Rank #1: Cessationism
Glen Clary and Camden Bucey speak about the ministry of the Holy Spirit and cessationism. We discuss how the pouring out of the Holy Spirit at Pentecost is a unique event of redemptive-history just as unrepeatable as the death and resurrection of Christ. As individuals are effectually called and united to Christ by faith, they are incorporated into the Spirit-baptized body of Christ.
Jun 28 2019
Rank #2: Theology in the Life of the Church
Doctrine is not optional for the body of Christ. Yet, neither is it to be pursued in abstraction. Christians must speak the truth in love, applying that truth in the changing circumstances of daily life.
Using the biblical metaphors of a shepherd and a pilgrim, Jeff Waddington and Camden Bucey comment on a variety of challenges in the ministry and the importance of presenting every person mature in Christ (Col. 1:28).
Sep 06 2019
Rank #3: The Doctrine of Election
Dr. Cornelis Venema speaks about the doctrine of election. His book, Chosen in Christ: Revisiting the Contours of Predestination, is available in Mentor’s Reformed, Exegetical, and Doctrinal Studies series. Venema addresses the subject from exegetical, historical, contemporary, and pastoral vantage points. In this conversation, he addresses the doctrine of election in the Old and New Testaments, the relationship between covenant and election, the polemical discourse between Augustine and Pelagius, and the revisionist doctrine of Karl Barth.
Dr. Venema is President and Professor of Doctrinal Studies at Mid-America Reformed Seminary in Dyer, Indiana. He is the author of several books, including Promise of the Future, Christ and Covenant Theology, and Children at the Lord’s Table? Assessing the Case for Paedocommunion.
Jul 19 2019
Rank #4: The Usefulness of the Cross
What does suffering have to do with the life of the Christian? Is suffering something we just have to endure until that time that we will have the victory in Christ? To address this matter, we turn to a classic article by Richard B. Gaffin, Jr., “The Usefulness of the Cross,” The Westminster Theological Journal, Vol. 41 No. 2 Spring 1979, pp. 228–246.
Mar 15 2019
Rank #5: Machen’s Christianity and Liberalism
Darryl G. Hart speaks about J. Gresham Machen’s classic work, Christianity and Liberalism. In becoming familiar the content and historical context of this book, people will gain an understanding not only of twentieth century Presbyterianism but also of global Christianity to a degree. And in contemplating the lessons of this era, people will also be better equipped to meet the challenges that face the contemporary church.
Westminster Seminary Press has issued a new edition of Machen’s classic work and has included new essays by the faculty of Westminster Theological Seminary, the institution Machen founded in 1929 after the reorganization of the board of Princeton Seminary.
Dr.
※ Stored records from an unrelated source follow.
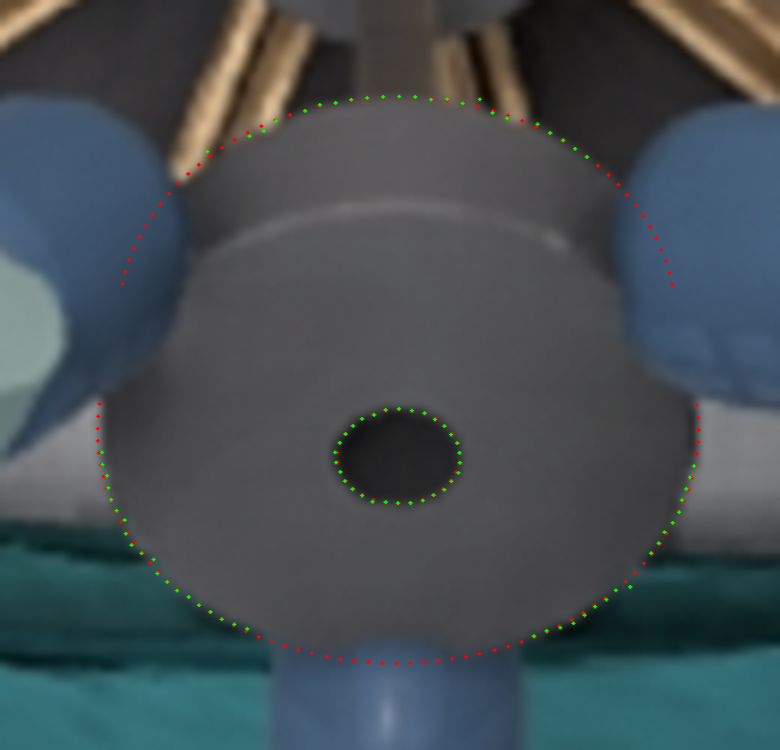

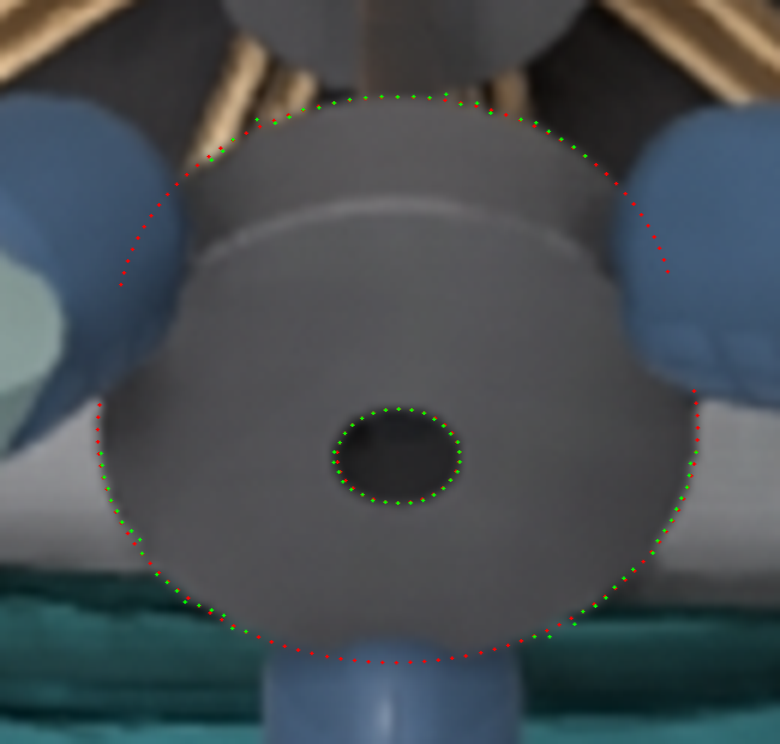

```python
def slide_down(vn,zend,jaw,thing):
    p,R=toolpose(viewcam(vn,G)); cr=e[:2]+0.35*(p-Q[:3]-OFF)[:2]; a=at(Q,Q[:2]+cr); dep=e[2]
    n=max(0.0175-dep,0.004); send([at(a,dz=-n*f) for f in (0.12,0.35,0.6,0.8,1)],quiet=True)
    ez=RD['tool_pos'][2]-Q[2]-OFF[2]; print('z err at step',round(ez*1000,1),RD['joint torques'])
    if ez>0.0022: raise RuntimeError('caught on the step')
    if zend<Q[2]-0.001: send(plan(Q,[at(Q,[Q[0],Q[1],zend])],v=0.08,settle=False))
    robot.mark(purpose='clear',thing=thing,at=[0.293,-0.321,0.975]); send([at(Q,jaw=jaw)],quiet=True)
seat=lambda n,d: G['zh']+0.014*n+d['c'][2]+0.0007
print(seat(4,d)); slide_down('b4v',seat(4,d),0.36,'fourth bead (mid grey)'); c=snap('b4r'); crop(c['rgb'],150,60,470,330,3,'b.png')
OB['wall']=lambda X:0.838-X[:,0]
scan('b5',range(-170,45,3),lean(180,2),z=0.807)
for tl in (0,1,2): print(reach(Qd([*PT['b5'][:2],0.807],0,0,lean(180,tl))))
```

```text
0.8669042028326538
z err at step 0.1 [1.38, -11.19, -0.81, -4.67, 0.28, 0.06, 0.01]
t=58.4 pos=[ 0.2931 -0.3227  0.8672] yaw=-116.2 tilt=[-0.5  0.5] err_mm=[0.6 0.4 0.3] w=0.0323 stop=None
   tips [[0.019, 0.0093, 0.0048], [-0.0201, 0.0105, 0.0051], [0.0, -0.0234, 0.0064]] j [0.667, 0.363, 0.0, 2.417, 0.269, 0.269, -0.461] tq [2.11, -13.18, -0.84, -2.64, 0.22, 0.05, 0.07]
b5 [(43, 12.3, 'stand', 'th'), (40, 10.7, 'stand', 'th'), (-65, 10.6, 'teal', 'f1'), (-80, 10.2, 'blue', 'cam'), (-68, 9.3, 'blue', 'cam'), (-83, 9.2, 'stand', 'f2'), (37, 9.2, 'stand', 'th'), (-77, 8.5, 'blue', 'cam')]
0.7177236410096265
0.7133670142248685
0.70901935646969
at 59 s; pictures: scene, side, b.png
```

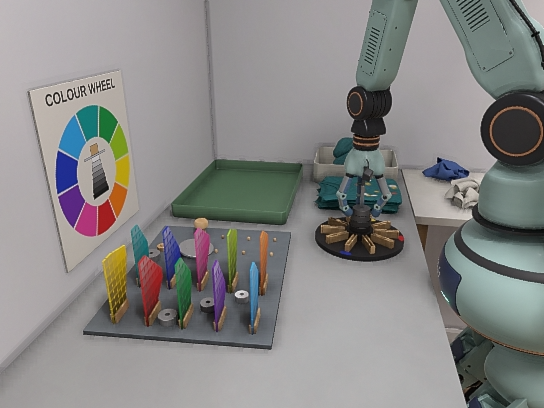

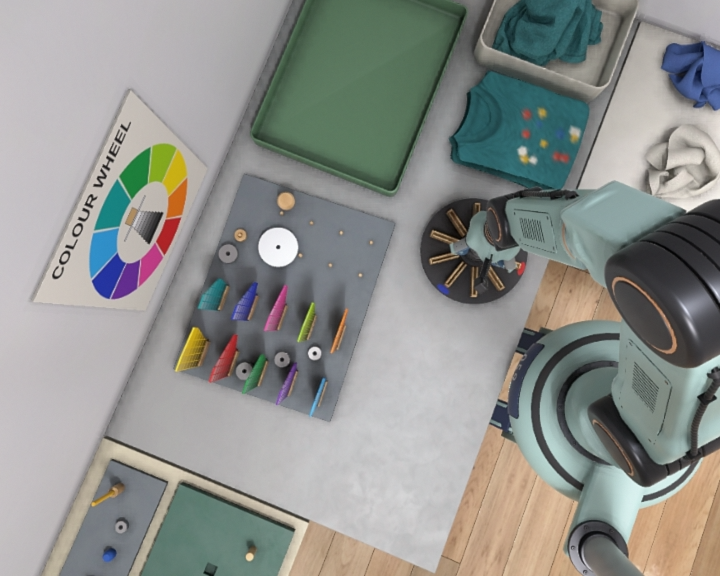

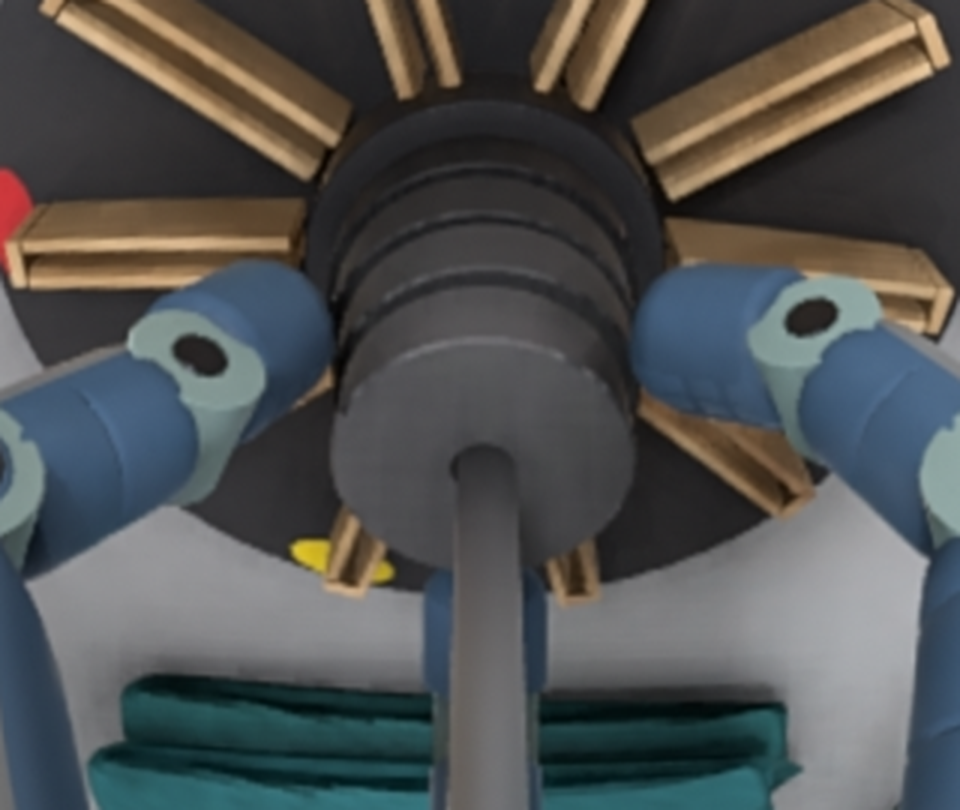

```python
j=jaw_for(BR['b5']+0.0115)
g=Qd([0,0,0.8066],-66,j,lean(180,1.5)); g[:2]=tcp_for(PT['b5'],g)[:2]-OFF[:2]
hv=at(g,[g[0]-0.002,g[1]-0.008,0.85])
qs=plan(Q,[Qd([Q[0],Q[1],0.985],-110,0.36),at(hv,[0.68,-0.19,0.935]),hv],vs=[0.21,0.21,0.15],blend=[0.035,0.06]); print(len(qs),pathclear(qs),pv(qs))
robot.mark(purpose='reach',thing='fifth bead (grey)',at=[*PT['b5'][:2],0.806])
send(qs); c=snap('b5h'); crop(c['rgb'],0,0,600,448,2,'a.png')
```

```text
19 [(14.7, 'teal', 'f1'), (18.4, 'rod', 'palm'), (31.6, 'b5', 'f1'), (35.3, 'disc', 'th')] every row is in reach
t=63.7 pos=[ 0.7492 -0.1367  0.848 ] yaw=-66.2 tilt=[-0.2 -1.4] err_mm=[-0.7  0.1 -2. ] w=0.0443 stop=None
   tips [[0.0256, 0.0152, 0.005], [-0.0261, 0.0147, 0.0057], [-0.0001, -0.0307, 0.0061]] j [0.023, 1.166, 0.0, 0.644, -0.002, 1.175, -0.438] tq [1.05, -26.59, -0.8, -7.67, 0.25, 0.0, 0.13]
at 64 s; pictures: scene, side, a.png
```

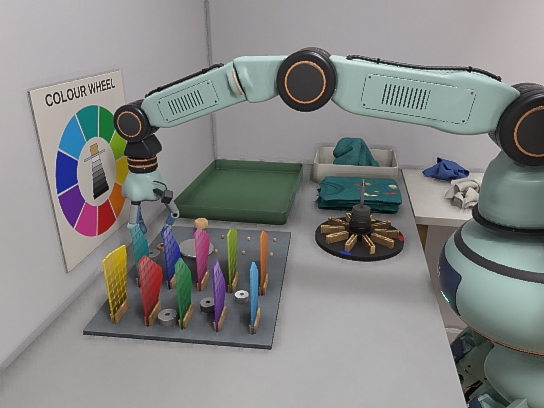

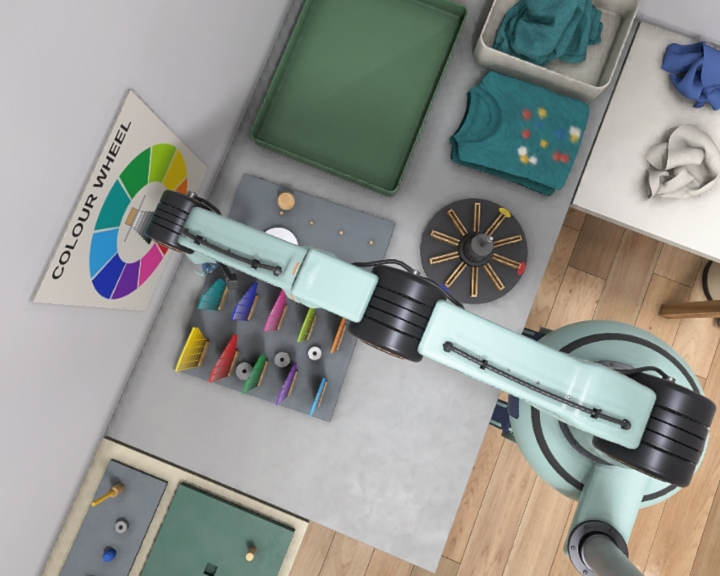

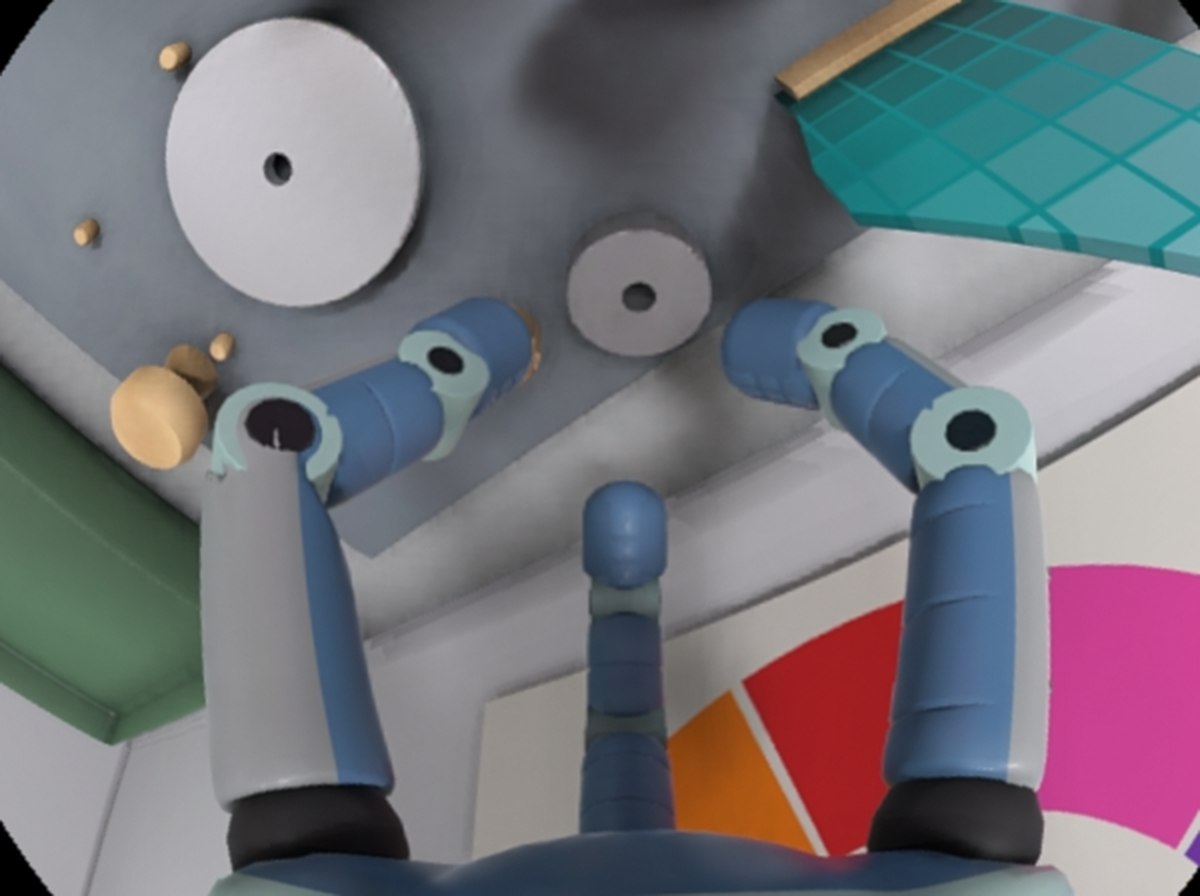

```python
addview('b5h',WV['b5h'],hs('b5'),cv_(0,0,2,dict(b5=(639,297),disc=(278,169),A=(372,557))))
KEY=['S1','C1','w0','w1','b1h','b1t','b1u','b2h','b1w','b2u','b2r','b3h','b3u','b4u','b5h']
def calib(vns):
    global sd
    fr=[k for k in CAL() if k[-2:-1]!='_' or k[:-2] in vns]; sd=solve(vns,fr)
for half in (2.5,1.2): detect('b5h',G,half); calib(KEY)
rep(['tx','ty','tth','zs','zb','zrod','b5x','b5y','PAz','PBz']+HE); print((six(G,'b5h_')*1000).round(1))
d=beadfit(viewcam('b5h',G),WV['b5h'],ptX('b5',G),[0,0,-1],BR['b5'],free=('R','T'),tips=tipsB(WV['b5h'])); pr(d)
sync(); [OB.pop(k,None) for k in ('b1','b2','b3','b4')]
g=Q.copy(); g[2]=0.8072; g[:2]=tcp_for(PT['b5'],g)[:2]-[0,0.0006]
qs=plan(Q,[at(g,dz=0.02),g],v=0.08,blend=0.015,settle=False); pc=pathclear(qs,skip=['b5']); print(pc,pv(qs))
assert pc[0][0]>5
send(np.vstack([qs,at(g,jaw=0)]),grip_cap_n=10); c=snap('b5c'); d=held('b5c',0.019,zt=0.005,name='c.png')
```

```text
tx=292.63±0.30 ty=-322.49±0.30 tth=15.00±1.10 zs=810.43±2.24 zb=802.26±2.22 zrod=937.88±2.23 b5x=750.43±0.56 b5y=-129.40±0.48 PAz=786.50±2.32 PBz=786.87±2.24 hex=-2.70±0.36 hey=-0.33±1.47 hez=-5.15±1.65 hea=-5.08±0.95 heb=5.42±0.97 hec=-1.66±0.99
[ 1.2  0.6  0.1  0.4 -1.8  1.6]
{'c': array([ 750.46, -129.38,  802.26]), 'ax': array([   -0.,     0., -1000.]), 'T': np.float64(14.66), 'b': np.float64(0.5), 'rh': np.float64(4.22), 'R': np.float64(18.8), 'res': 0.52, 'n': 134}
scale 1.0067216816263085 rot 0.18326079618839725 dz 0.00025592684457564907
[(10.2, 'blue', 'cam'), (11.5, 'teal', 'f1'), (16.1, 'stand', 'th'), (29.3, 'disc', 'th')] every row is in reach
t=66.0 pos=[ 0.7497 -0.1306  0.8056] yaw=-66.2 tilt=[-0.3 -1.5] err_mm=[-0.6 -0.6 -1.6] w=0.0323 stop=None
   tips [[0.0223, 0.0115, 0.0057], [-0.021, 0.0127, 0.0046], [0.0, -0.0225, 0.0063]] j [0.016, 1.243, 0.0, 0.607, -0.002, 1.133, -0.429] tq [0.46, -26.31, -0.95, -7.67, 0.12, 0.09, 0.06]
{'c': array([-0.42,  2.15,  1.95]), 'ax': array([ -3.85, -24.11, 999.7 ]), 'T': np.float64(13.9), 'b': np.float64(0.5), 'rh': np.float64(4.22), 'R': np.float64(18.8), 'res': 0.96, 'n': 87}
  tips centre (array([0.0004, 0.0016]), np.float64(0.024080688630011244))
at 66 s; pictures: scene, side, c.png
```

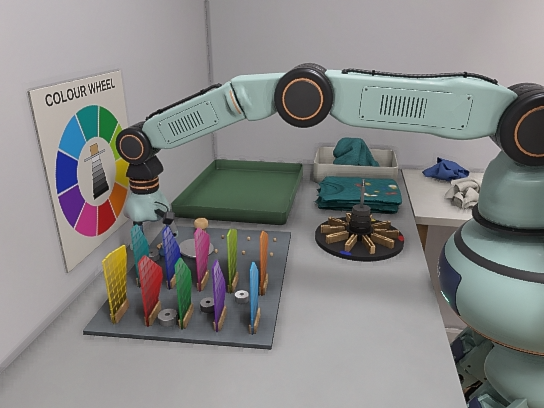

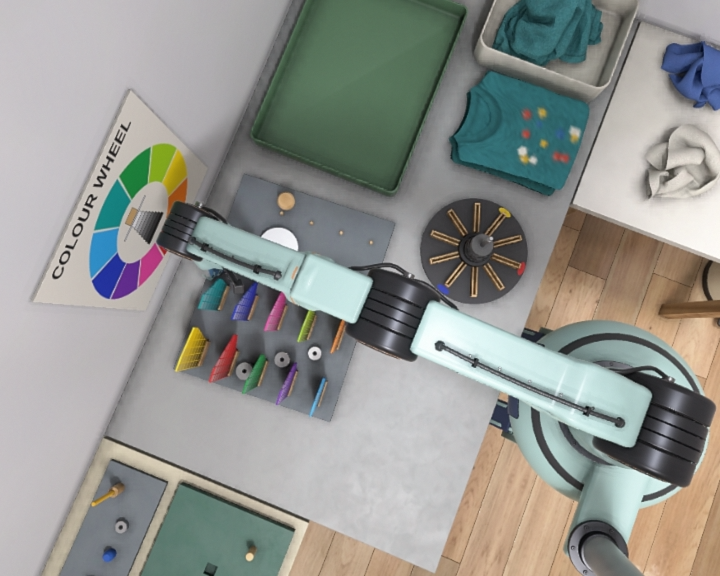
D. G. Hart is Distinguished Associate Professor of History at Hillsdale College and the author or co-author of many books on American religious history, including Seeking a Better Country: 300 Years of American Presbyterianism, Defending the Faith: J. Gresham Machen and the Crisis of Conservative Protestantism in Modern America, and The Selected Shorter Writings of J. Gresham Machen.
Aug 30 2019
Rank #6: Vos Group #56 — The Mode of Reception of the Prophetic Revelation
We turn to pages 212–213 of Vos’ book Biblical Theology: Old and New Testaments to discuss the mode of reception of the prophetic revelation. In the fourth section of his book, Vos continues to contrast the modernist conception with that of confessional orthodoxy. He stresses that revelation does not originate naturally but is in its essence, “a real communication” from God to the prophets.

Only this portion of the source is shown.